My hon. Friend is right. The policy of providing a NICs break only for new employees raised all sorts of practical questions such as who constituted a new employee and what perverse incentives might have been created. That is not dissimilar to the point that my hon. Friend Margot James has made about Labour’s current policy.
I will turn to the other elements of the Bill. Clauses 9 and 10 relate to the general anti-abuse rule. The Government announced at last year’s Budget that they accepted the recommendation of the Aaronson report to introduce a GAAR targeted at abusive tax avoidance schemes. The GAAR was introduced in part 5 of the Finance Act 2013 and has been in force since July. This Bill will apply the GAAR to national insurance contributions.
Clause 11 relates to oil and gas workers. In this year’s Budget, the Chancellor announced that the Government would strengthen the legislation on offshore employment intermediaries. The Bill will address the non-payment of employer’s national insurance contributions in the oil and gas industry through the placement of the employer of oil and gas workers who are working on the UK continental shelf outside the UK. The measure has been subject to consultation. The consultation document, “Offshore employment intermediaries”, was published on
The Government intend to address those offshore employment schemes largely by using existing powers contained in social security legislation. The Bill supplements those with a new certification provision for the oil and gas industry. That provision will apply where the national insurance obligations are fulfilled by someone on behalf of the person deemed to be the employer for national insurance purposes.
Clause 11 is part of a measure that, as a whole, is expected to bring in the region of £100 million per year to the Exchequer, without having a significant economic impact on the oil and gas industry. Staff costs for some businesses may increase if they had not previously been accounting properly for all tax and NICs. There will be little cost to the Government through additional administration, other than HMRC implementing the new certification system, and I hope hon. Members will agree that this is a straightforward and uncontroversial provision.
Finally, I wish to refer to provisions in the Bill concerning HMRC’s partnership review, which are contained in clauses 12 and 13. Following the Chancellor’s Budget announcement, HMRC carried out a consultation on two aspects of the partnership rules between May and August this year, and the Government are bringing forward measures in the Bill as a result of that review. The Government are proposing two sets of changes, the first of which was not part of the consultation proposals but resulted directly from information received during that consultation. It concerns a tax issue that can arise from the interaction of the alternative investment fund managers directive—AIFMD—and existing partnership tax rules. Only those alternative investment fund managers who operate as a partnership will be affected by the proposed changes in the Bill.
A provision in the Bill will allow regulations to be made to modify the class 4 NICS liability of partners whose profits will be deferred under AIFMD, which aims to improve investor protection and reduce risk. The regulations will be based on new tax legislation that will be included in the forthcoming finance Bill. Measures will be included in the NICs Bill, the forthcoming finance Bill and secondary legislation to reclassify certain limited liability partnership—or LLP—members as employed earners for tax and national insurance purposes, to tackle the disguising of employment relationships through LLPs.
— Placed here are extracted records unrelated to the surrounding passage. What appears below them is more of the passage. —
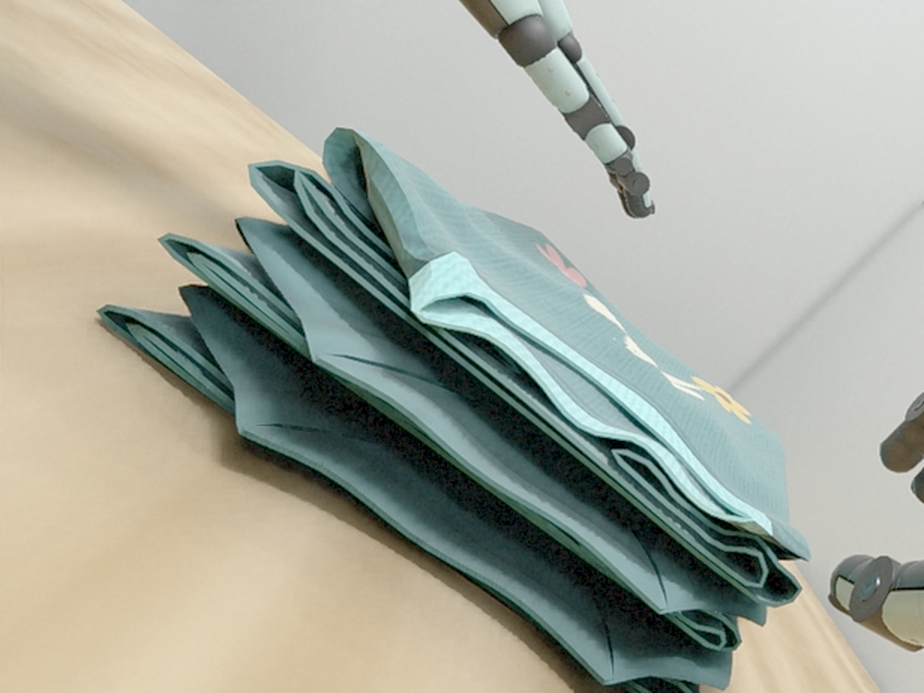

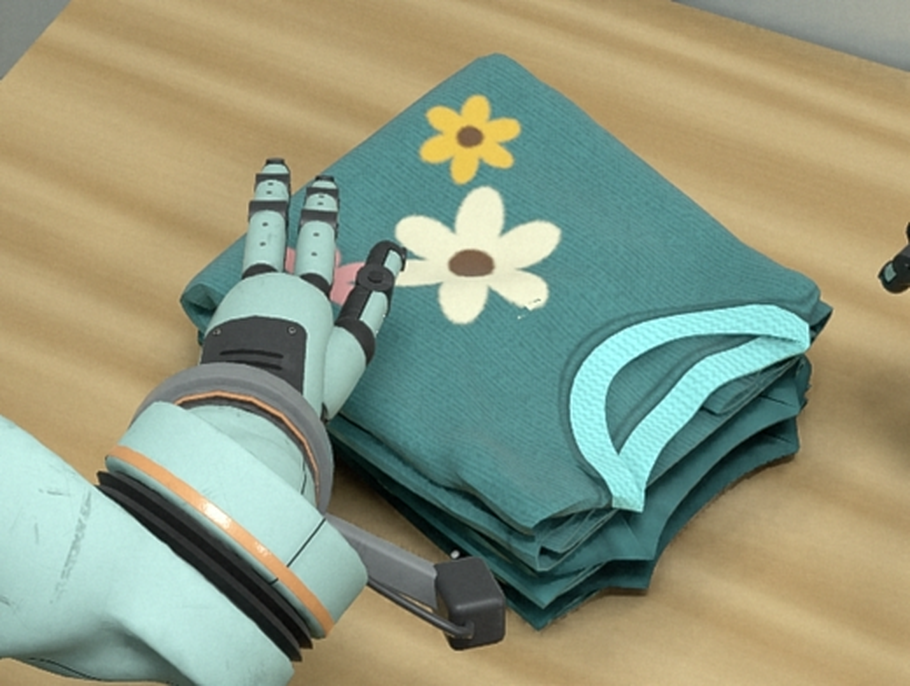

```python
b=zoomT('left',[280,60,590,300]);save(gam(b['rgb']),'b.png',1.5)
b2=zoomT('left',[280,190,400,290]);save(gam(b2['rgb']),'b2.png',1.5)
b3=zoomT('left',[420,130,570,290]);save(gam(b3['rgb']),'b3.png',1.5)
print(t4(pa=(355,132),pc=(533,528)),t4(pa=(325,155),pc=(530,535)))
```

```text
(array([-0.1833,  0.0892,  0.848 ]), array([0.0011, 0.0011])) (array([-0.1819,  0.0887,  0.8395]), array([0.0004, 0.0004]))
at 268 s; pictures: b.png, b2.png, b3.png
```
The tax and NICs changes are expected to bring in approximately £125 million to the Exchequer in the first year, while the broader economic impact is expected to be negligible. There will be changes to the NICs liability for certain partnerships and individual partners in the alternative investment fund sector. The Bill will also result in some LLPs in certain industry sectors where disguised employment has been most prevalent paying increased amounts of NICs.